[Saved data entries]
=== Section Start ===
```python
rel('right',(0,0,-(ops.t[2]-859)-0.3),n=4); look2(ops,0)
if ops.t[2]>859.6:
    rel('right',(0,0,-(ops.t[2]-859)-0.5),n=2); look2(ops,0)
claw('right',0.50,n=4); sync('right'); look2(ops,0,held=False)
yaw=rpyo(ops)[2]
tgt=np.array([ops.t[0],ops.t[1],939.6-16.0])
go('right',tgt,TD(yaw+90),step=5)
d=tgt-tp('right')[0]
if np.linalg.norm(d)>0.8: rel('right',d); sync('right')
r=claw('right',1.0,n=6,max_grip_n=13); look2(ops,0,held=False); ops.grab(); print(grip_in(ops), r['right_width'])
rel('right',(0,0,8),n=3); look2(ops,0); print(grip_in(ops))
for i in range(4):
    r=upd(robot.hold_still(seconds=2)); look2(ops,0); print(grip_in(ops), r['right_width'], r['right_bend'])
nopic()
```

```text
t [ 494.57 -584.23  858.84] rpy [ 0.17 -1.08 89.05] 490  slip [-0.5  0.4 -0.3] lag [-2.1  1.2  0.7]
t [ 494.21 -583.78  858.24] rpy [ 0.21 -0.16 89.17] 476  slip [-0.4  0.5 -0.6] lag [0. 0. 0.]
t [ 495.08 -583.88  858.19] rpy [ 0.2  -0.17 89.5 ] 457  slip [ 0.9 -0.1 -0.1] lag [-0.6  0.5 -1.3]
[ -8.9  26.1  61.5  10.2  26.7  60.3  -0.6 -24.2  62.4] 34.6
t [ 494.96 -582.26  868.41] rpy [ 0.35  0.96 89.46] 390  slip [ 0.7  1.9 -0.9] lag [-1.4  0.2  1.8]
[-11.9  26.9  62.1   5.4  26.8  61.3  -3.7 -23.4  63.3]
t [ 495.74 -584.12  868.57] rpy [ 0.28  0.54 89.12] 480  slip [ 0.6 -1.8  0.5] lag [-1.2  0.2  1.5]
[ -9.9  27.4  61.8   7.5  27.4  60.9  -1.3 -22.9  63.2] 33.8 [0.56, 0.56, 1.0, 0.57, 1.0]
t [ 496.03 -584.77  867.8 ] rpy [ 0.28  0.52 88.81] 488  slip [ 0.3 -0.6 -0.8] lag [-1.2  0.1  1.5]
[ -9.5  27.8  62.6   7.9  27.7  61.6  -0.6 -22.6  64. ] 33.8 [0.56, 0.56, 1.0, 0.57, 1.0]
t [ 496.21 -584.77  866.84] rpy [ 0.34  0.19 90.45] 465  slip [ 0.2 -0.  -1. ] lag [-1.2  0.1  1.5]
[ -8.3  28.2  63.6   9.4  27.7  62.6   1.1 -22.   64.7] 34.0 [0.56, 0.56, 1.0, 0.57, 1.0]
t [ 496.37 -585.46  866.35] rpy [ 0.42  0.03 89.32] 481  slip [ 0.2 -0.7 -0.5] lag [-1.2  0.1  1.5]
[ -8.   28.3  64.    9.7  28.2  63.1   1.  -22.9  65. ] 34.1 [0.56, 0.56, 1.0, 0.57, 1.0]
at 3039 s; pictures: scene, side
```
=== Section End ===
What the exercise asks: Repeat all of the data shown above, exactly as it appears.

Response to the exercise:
```python
rel('right',(0,0,-(ops.t[2]-859)-0.3),n=4); look2(ops,0)
if ops.t[2]>859.6:
    rel('right',(0,0,-(ops.t[2]-859)-0.5),n=2); look2(ops,0)
claw('right',0.50,n=4); sync('right'); look2(ops,0,held=False)
yaw=rpyo(ops)[2]
tgt=np.array([ops.t[0],ops.t[1],939.6-16.0])
go('right',tgt,TD(yaw+90),step=5)
d=tgt-tp('right')[0]
if np.linalg.norm(d)>0.8: rel('right',d); sync('right')
r=claw('right',1.0,n=6,max_grip_n=13); look2(ops,0,held=False); ops.grab(); print(grip_in(ops), r['right_width'])
rel('right',(0,0,8),n=3); look2(ops,0); print(grip_in(ops))
for i in range(4):
    r=upd(robot.hold_still(seconds=2)); look2(ops,0); print(grip_in(ops), r['right_width'], r['right_bend'])
nopic()
```

```text
t [ 494.57 -584.23  858.84] rpy [ 0.17 -1.08 89.05] 490  slip [-0.5  0.4 -0.3] lag [-2.1  1.2  0.7]
t [ 494.21 -583.78  858.24] rpy [ 0.21 -0.16 89.17] 476  slip [-0.4  0.5 -0.6] lag [0. 0. 0.]
t [ 495.08 -583.88  858.19] rpy [ 0.2  -0.17 89.5 ] 457  slip [ 0.9 -0.1 -0.1] lag [-0.6  0.5 -1.3]
[ -8.9  26.1  61.5  10.2  26.7  60.3  -0.6 -24.2  62.4] 34.6
t [ 494.96 -582.26  868.41] rpy [ 0.35  0.96 89.46] 390  slip [ 0.7  1.9 -0.9] lag [-1.4  0.2  1.8]
[-11.9  26.9  62.1   5.4  26.8  61.3  -3.7 -23.4  63.3]
t [ 495.74 -584.12  868.57] rpy [ 0.28  0.54 89.12] 480  slip [ 0.6 -1.8  0.5] lag [-1.2  0.2  1.5]
[ -9.9  27.4  61.8   7.5  27.4  60.9  -1.3 -22.9  63.2] 33.8 [0.56, 0.56, 1.0, 0.57, 1.0]
t [ 496.03 -584.77  867.8 ] rpy [ 0.28  0.52 88.81] 488  slip [ 0.3 -0.6 -0.8] lag [-1.2  0.1  1.5]
[ -9.5  27.8  62.6   7.9  27.7  61.6  -0.6 -22.6  64. ] 33.8 [0.56, 0.56, 1.0, 0.57, 1.0]
t [ 496.21 -584.77  866.84] rpy [ 0.34  0.19 90.45] 465  slip [ 0.2 -0.  -1. ] lag [-1.2  0.1  1.5]
[ -8.3  28.2  63.6   9.4  27.7  62.6   1.1 -22.   64.7] 34.0 [0.56, 0.56, 1.0, 0.57, 1.0]
t [ 496.37 -585.46  866.35] rpy [ 0.42  0.03 89.32] 481  slip [ 0.2 -0.7 -0.5] lag [-1.2  0.1  1.5]
[ -8.   28.3  64.    9.7  28.2  63.1   1.  -22.9  65. ] 34.1 [0.56, 0.56, 1.0, 0.57, 1.0]
at 3039 s; pictures: scene, side
```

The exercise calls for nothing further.